I'll say. On this side of the board you've got a rich kid with an enlarged vocabulary, diminished hearing, and a mania for Bozo. On the other side, you've got a looker with a dislike for clowns, a recently deceased husband, and a couple off kids in tow. And the center-piece, fitting it all together, is Bozo.
“I'll say,” I said.
VI. Great
I sat on these revelations for the next week, unsure of what to do with them. I whiled away my time between the chess club and the boxing gym, wondering what to tell Casca about the boy who killed Bozo…
Sure, I could give it to him straight. I don't think he could take it, but I could give it. Or I could just “forget” a few details here and there, ending up with a smoothed-out version the old crackpot could carry to the grave with him. Finally, there was the option of just saying nada: Sorry, Mr. Casca, I didn't find a damn thing.
All these alternatives stunk as bad as day-old road-kill. I guess the only difference among them was which one had the more maggots on it.
It was at the end of the week that Grace Angel rang me up, asking me if I had anything. I don't know why, but I said, yeah, I got something. She said it was just in time then, and I should come out to the mansion immediately. Casca was about to kick it for good.
Great, I thought.
VII. What I Told the Mummy
Grace Angel again met me at the door. This time, however, her actions were of an even more vague character, and her eyes even more dilated. Evidently, by the way she shimmered in front of me, whatever it was that she used to keep from slipping over the edge completely she was using a bit more. Just inside the door I was introduced to the pill-pusher (a Dr. Croaker, I seem to recall), who tersely informed me that the patient had only a few hours to live, was weak, and at times incoherent. In short, make it short.
“Gotcha, Doc,” I said, nodding to Grace. I followed her dreamy wiggle up the stairs.
The room was as dark and dank as ever, but this time I found Casca camped out in an oxygen tent; I think he had a few more tubes sticking into him as well.
The corpse-to-be was roused, and I stuck my head into the hermetically transparent seclusion of the clear plastic enclosure. He looked up at me, recognition only slowly coming into his clouded eyes.
“Did you find the boy who killed Bozo?” he rasped, apparently in as right a mind as he had.
“I did,” I said.
His eyes widened, and feebly he tried to lean up.

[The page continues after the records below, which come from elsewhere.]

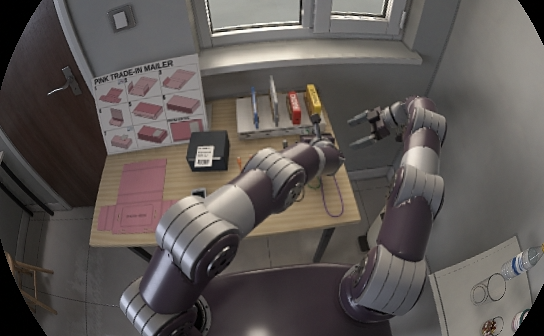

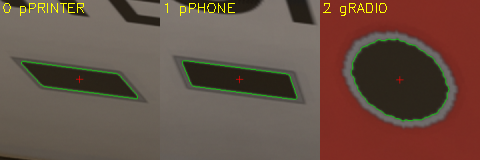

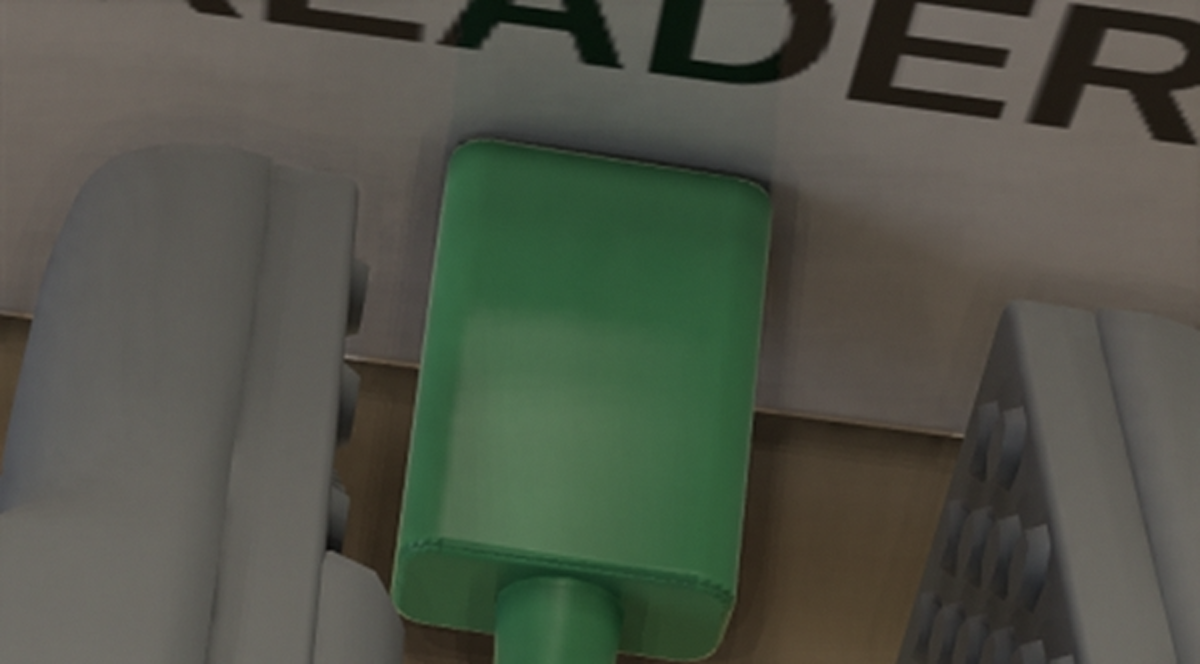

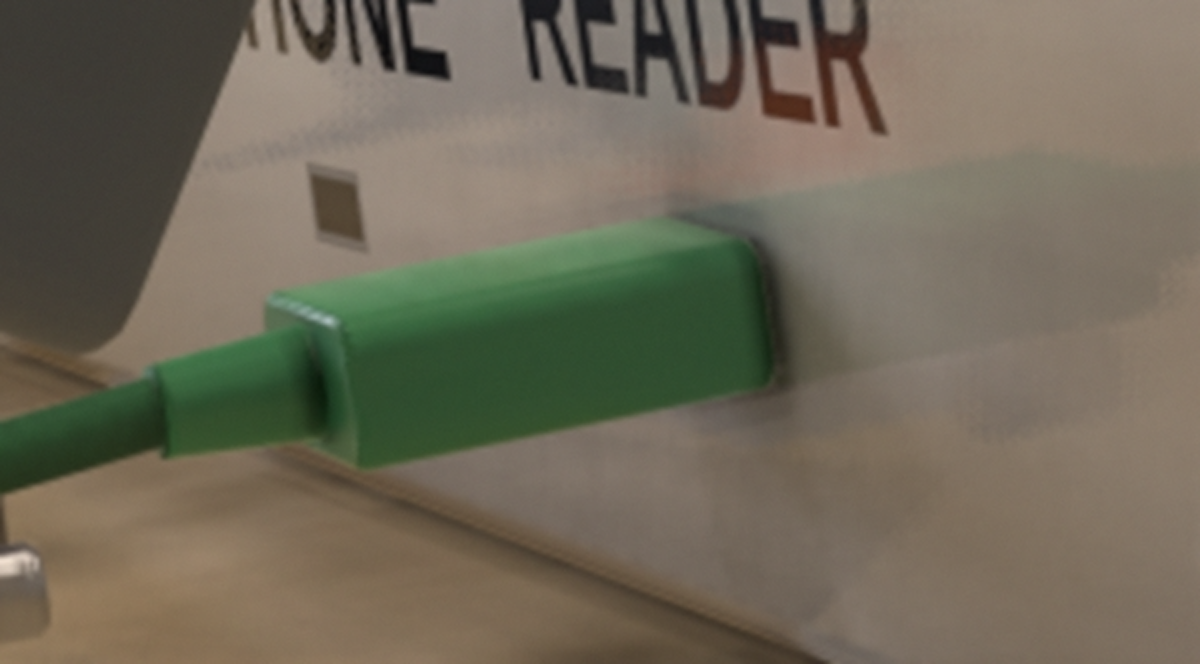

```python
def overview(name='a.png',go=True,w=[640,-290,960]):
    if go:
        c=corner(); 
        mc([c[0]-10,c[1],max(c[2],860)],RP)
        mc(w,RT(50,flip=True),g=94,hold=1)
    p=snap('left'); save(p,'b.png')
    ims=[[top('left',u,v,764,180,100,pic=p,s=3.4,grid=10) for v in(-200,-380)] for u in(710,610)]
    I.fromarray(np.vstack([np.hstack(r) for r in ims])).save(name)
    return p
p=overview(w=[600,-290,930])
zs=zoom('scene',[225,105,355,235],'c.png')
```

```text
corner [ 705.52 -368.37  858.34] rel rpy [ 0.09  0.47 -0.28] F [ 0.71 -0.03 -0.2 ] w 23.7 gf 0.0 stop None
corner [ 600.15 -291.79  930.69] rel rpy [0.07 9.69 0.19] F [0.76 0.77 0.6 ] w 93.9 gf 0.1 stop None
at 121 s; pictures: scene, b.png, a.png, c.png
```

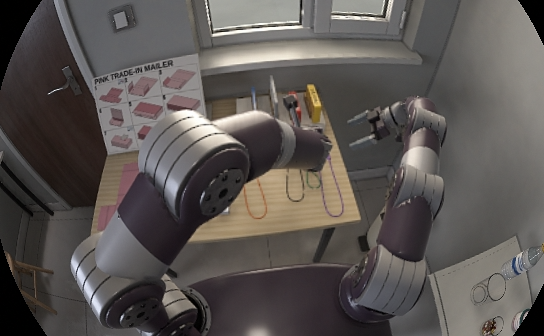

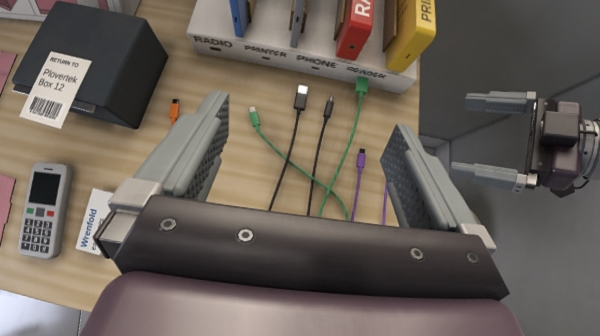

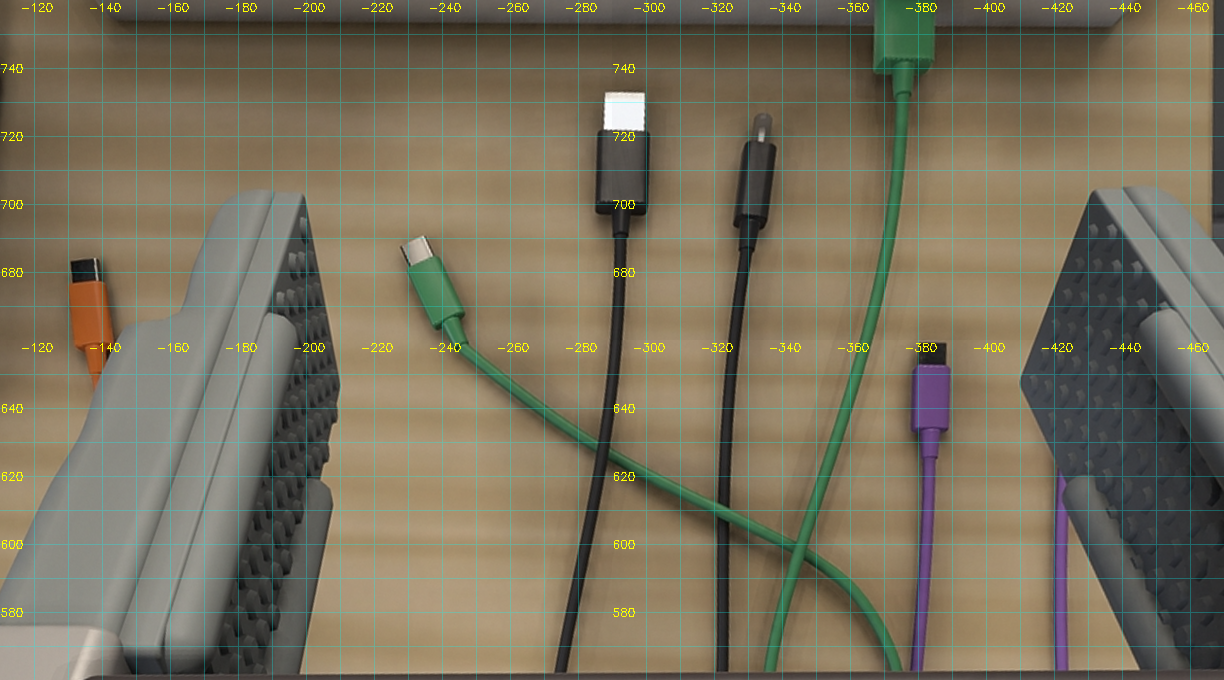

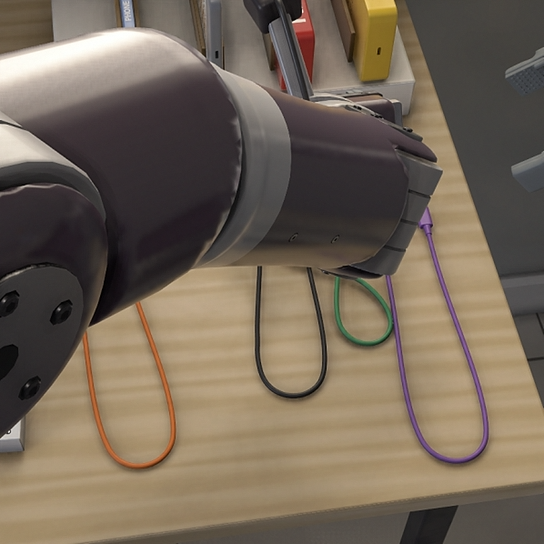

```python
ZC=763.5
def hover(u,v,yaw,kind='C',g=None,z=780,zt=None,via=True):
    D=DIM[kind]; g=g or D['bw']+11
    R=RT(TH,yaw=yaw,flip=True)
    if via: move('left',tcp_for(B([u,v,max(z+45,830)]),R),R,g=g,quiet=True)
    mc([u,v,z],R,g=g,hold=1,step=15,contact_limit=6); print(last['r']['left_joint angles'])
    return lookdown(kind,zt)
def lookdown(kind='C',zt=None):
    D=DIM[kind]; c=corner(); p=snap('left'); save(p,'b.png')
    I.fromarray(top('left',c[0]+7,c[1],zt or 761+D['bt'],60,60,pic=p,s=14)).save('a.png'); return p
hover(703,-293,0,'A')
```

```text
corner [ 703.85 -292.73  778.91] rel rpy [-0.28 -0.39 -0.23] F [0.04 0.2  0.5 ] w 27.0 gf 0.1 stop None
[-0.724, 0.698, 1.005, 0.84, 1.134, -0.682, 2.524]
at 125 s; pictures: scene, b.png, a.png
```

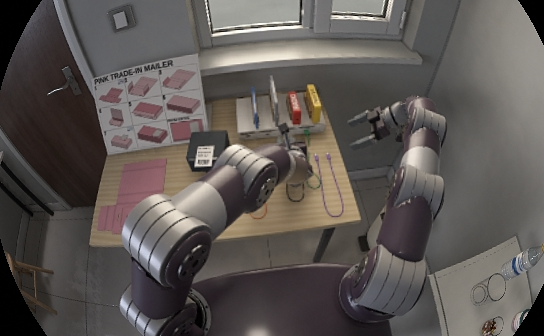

“He's dying. He was a lawyer,” I said.
Casca's wrinkled features now twisted in puzzlement.
“A liar?” he asked.
“He's old, dying, and a lawyer,” I uselessly repeated.

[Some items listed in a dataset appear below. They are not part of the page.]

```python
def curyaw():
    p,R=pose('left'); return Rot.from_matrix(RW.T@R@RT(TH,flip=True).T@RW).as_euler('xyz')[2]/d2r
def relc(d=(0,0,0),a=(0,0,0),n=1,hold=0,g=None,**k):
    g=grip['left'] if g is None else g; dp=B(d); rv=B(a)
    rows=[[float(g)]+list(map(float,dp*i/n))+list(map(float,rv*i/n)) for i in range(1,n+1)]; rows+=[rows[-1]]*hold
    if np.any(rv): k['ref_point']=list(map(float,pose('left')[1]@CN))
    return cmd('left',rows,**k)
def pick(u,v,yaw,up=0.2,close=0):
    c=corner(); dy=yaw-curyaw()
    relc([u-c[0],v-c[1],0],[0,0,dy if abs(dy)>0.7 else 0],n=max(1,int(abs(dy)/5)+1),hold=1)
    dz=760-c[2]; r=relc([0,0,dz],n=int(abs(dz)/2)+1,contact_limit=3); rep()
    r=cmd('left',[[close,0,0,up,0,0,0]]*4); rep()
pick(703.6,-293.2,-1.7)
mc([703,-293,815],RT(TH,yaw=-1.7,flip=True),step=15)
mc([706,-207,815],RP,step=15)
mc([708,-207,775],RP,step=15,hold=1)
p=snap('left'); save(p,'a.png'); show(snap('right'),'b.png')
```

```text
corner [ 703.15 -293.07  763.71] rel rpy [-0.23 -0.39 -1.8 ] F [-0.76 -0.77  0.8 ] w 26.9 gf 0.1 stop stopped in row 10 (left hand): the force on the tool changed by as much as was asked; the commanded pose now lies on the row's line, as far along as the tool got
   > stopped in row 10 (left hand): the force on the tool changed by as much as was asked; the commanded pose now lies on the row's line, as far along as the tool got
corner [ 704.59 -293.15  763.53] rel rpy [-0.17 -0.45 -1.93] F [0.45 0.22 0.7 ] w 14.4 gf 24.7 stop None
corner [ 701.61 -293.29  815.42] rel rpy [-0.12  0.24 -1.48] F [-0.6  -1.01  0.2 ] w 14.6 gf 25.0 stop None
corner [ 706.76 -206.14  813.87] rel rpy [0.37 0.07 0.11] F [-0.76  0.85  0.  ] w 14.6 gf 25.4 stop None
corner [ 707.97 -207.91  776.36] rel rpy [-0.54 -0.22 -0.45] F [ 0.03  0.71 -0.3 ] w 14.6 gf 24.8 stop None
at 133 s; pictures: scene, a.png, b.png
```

“A dirty, old liar…” he mused. His voice was no more than a whisper, but it held a fine, hard edge of wonder – and the faintest hint of dark laughter.

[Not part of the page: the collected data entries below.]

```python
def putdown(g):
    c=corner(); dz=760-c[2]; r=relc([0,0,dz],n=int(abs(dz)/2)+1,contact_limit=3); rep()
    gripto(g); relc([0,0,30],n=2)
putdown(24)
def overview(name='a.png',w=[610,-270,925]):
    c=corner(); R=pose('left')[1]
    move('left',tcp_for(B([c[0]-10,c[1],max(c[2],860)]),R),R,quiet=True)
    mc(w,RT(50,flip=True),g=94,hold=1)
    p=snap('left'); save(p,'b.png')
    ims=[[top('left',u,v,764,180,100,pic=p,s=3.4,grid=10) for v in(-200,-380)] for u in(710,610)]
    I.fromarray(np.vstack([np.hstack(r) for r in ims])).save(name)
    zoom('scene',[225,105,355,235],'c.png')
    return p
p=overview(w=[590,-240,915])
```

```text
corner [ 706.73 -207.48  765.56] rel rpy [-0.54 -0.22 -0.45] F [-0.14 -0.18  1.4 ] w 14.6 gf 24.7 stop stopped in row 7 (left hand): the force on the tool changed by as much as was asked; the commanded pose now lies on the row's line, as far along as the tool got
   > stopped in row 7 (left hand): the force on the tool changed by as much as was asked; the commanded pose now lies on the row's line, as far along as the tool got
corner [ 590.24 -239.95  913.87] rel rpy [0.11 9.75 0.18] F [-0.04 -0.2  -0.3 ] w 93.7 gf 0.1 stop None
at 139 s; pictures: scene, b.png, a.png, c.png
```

Before I could say another word – but indeed what could I have said? – he patted my arm, dismissing me.
~
That evening, by special delivery, I received the fat bonus check I'd been promised; it was counter-signed by Grace Angel. In an attached note she thanked me for my services, informing me that Casca had passed away quietly some three hours after I had spoken to him.
Of course, it could be said that I perpetuated the illusion. But truth is relative, and only illusion is real. I have no illusions about that.
I put the check in my pocket, and called Maxy.